State and Political Subdivisions. The unrealized losses presented in the table above have been caused by a widening of spreads and/or a rise in interest rates from the time these securities were purchased. Management considers the investment rating, the state of the issuer of the security and other credit support in determining whether the security is OTTI. As of December 31, 2019 and 2018, management concluded that an OTTI did not exist on any of the aforementioned securities based upon its assessment. Management also concluded that it does not intend to sell nor will it be required to sell the securities, before their recovery, which may be maturity, and management expects to recover the entire amortized cost basis of these securities.
GSE Residential CMOs. The unrealized losses presented in the table above have been caused by a widening of spreads and/or a rise in interest rates from the time these securities were purchased. The contractual terms of these securities do not permit the issuer to settle the securities at a price less than its par value basis. As of December 31, 2019 and 2018, management concluded that an OTTI did not exist on any of the aforementioned securities based upon its assessment. Management also concluded that it does not intend to sell nor will it be required to sell the securities, before their recovery, which may be maturity, and management expects to recover the entire amortized cost basis of these securities.
Non-agency CMOs. The unrealized losses presented in the table above have been caused by a widening of spreads and/or a rise in interest rates from the time the securities were purchased. As of December 31, 2019, management concluded that an OTTI did not exist on any of the aforementioned securities based upon its assessment. Management also concluded that it does not intend to sell nor will it be required to sell the securities, before their recovery, which may be maturity, and management expects to recover the entire amortized cost basis of these securities.

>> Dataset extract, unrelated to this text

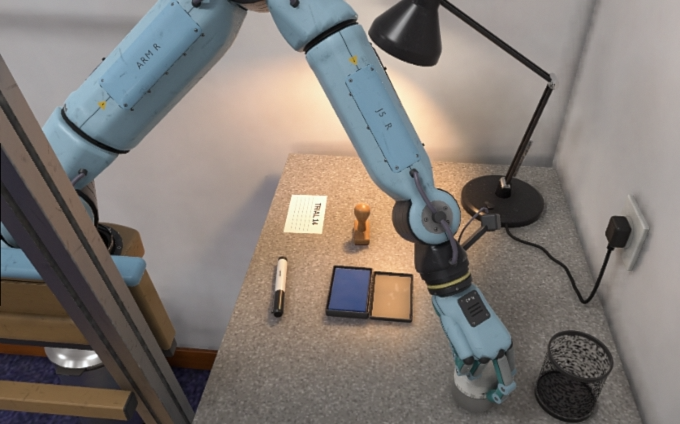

Private Label Residential CMOs, Private Label Commercial CMOs and Asset-backed and Other. The unrealized losses presented in the table above have been caused by a widening of spreads and/or a rise in interest rates from the time the securities were purchased. As of December 31, 2019 and 2018, management concluded that an OTTI did not exist on any of the aforementioned securities based upon its assessment. Management also concluded that it does not intend to sell nor will it be required to sell the securities, before their recovery, which may be maturity, and management expects to recover the entire amortized cost basis of these securities.

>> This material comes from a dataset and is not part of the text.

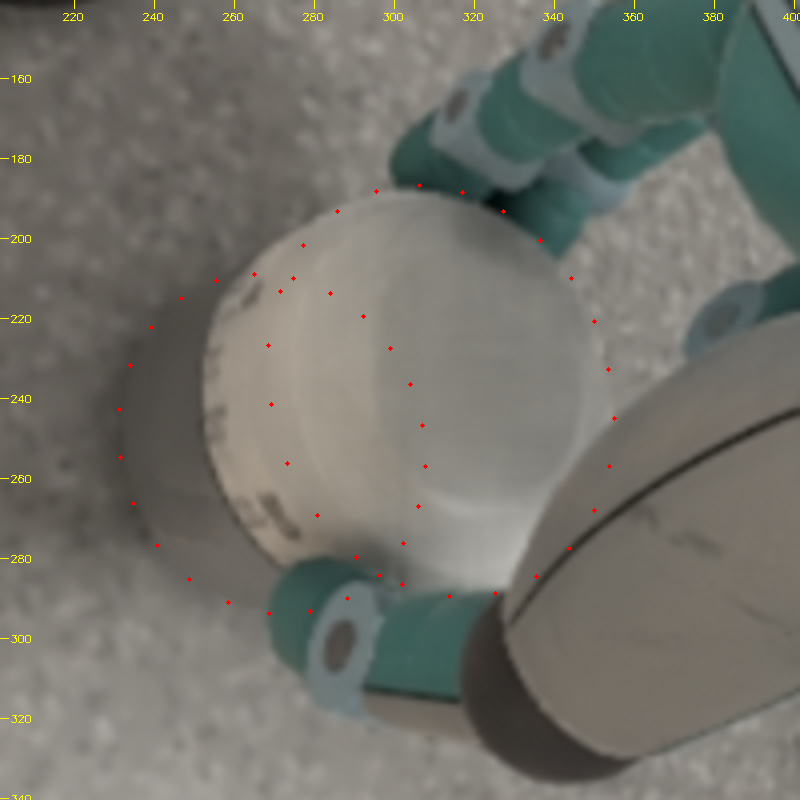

The following table summarizes amortized cost and fair value of AFS securities by contractual maturity at December 31, 2019. Expected maturities may differ from contractual maturities if borrowers have the right to call or prepay obligations with or without call or prepayment penalties. Securities not due at a single maturity date are shown separately.
 
 Available for Sale
Amortized CostFair Value
Due in one year or less$230  $230  
Due after one year through five years—  —  
Due after five years through ten years26,346  27,631  
Due after ten years57,031  60,002  
CMOs171,842  171,870  
Asset-backed and other235,544  230,653  
$490,993  $490,386  
The following table summarizes proceeds from sales of AFS securities and gross gains and gross losses for the years ended December 31, 2019, 2018 and 2017.
201920182017
Proceeds from sale of AFS securities$199,928  $156,364  $162,320  
Gross gains4,974  1,681  1,477  
Gross losses225  675  287  
AFS securities with a fair value of $158.7 million and $164.2 million at December 31, 2019 and 2018, respectively, were pledged to secure public funds and for other purposes as required or permitted by law.